Tasked with driving quality improvement across 21 plants globally, management developed a set of quality leading indicators that included six types of internal audits. One type of audit the company implemented was layered process audits (LPAs), which require multiple levels of personnel to participate in frequent checks of key processes— a recognized best practice for improving quality.
“When you need to manage thousands of these audits—and feel confident that you can effectively harness the data—you can’t reasonably expect to do that in a paper system. When you schedule, conduct and report on them electronically, all of those constraints disappear.”
—Director of Quality
Challenge
Like many manufacturers, the customer initially launched its LPA program using a paper-based process. That meant individually scheduling a large number of audits, distributing paper checklists, manually entering data and tracking completion of assigned audits.
According to the company’s director of quality, the administrative burden made it difficult to keep up with the frequency of audits critical to LPA success. Some plants were already having trouble completing just a dozen or so audits annually, raising questions of whether teams could reasonably complete such a large volume of audits.
“Even a smaller plant that needs 50 audits monthly probably only has a couple people in the quality department,” says the director of quality. “That means one of those people is spending considerable time managing the audits.”
Leaders agreed, at least conceptually, that LPAs could bring huge value to the organization.

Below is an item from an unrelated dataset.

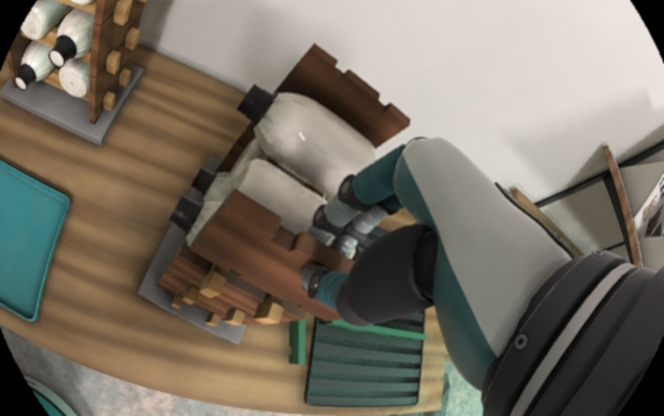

The challenge was finding a way to implement these unique audits without overloading the team, which could impact buy-in and results.
Solution
A new quality manager with experience applying technology to process standardization suggested using an automated tool to manage LPAs. Initially, the company evaluated EASE and another type of audit software, finding that the other solution felt outdated and didn’t meet their customization needs.

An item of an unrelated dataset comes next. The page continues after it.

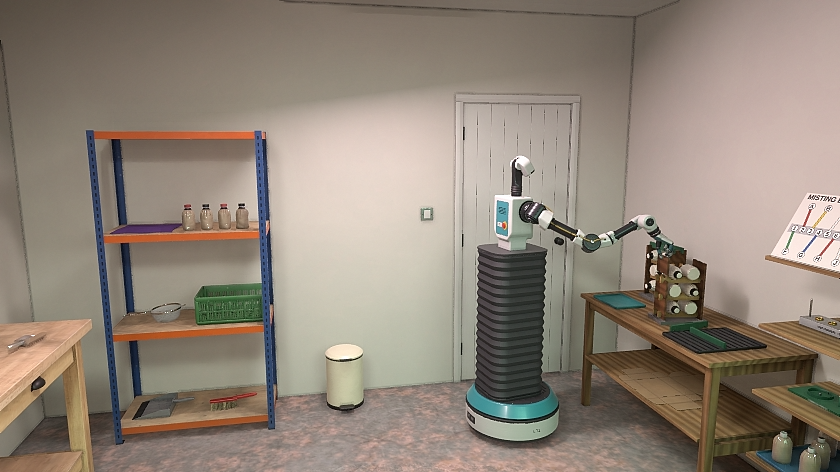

After a rigorous approval process, the company opted to pilot EASE for free in one of its plants, automating LPA details such as:
- Scheduling: The customer was able to schedule a year of LPAs for the plant in minutes, distributing audits at a frequency based on the person’s level in the organization.
- Follow-up: When it was time for an audit, EASE sent an email reminder containing a link to a mobile checklist. Conducting the audit on a smartphone or tablet, auditors could then flag issues for mitigation and corrective action. When people missed an audit, the system notified a supervisor via email.

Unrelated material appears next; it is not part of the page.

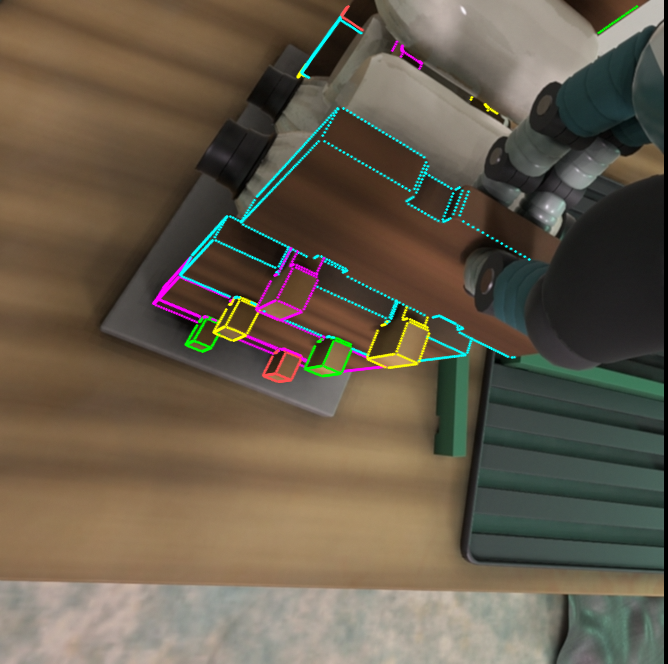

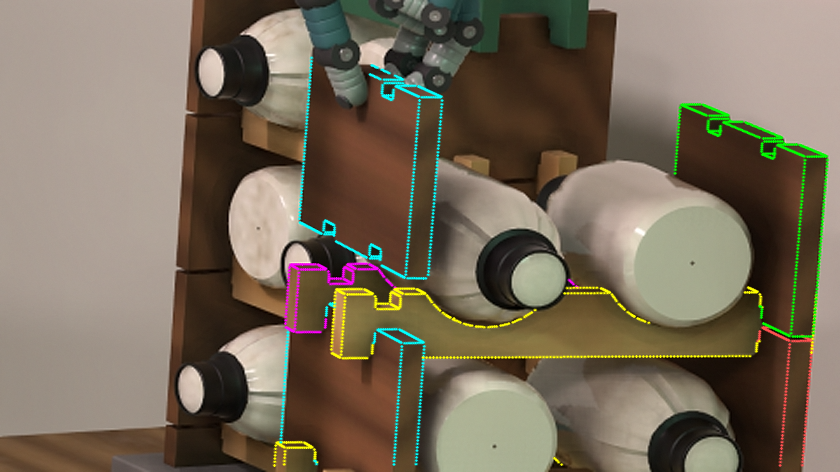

- Reporting: Instead of having to manually enter data, leadership could see results as soon as audits were finished. Live dashboards allowed them to track metrics like on-time completion and make course corrections while data was still actionable.
- Checklists: The client was able to rotate in new questions as needed without manually recalling and redistributing paper checklists. The platform allowed them to randomize questions to address a wider variety of risks, also keeping audits fresh so people stayed engaged.
Results
Prior to implementing LPAs, one plant in particular struggled to complete just seven of 13 audits scheduled for the year. With the help of EASE, the plant now conducts over 100 audits monthly, roughly 85 of which are LPAs.
“It’s a staggering comparison going from seven per year to 100 every month,” says the director of quality. “Of all our indicators, auditing is one of the metrics that correlates most strongly with quality.”
He says this correlation allows leaders to predict when and where quality is headed in the wrong direction, giving them time to proactively resolve issues before they lead to complaints. Overall, the company has achieved a 53% reduction in customer defects with LPAs.
“In two plants now, we’ve been able to step in when leading indicators went down, before there was any change to lagging metrics like defects or complaints,” the director says.
Employees from several departments have also noted that LPAs supported by EASE are helping build a culture of quality by:
- Enabling earlier detection of process errors
- Sparking more conversations around quality and raising its visibility
- Connecting managers with operators’ shop floor experiences
- Engaging teams with mobile tools that people want to use
The EASE platform has become an integral part of the company’s quality process, allowing them to deploy a standardized strategy while rolling out LPAs to 21 plants in 6 countries.
“When you need to manage thousands of these audits—and feel confident that you can effectively harness the data—you can’t reasonably expect to do that in a paper system,” says the director of quality. “When you schedule, conduct and report on them electronically, all of those constraints disappear.”